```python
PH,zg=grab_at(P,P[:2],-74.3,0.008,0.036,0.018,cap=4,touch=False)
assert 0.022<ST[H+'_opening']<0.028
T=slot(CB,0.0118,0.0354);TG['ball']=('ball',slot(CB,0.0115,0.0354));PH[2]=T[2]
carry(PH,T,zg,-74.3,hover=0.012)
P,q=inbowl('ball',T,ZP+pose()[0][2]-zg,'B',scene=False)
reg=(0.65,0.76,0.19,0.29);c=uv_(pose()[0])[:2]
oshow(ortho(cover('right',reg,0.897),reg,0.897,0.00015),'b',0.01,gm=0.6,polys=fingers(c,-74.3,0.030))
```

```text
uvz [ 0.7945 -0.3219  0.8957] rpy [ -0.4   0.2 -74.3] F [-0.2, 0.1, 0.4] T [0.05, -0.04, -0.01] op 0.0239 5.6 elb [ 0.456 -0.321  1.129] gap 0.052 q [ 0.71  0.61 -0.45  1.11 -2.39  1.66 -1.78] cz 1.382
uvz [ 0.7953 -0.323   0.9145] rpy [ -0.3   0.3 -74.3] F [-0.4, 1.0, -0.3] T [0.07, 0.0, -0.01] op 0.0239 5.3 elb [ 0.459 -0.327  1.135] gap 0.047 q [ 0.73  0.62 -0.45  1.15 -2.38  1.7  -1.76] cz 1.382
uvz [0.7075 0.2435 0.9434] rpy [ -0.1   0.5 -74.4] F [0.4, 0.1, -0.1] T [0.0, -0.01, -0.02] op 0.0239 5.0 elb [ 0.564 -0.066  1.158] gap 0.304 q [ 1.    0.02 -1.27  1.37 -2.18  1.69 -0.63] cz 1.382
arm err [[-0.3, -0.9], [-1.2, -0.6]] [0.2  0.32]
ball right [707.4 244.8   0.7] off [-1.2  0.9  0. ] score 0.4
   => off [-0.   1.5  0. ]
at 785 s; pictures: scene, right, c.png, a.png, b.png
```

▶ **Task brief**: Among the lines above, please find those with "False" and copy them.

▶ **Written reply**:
PH,zg=grab_at(P,P[:2],-74.3,0.008,0.036,0.018,cap=4,touch=False)
P,q=inbowl('ball',T,ZP+pose()[0][2]-zg,'B',scene=False)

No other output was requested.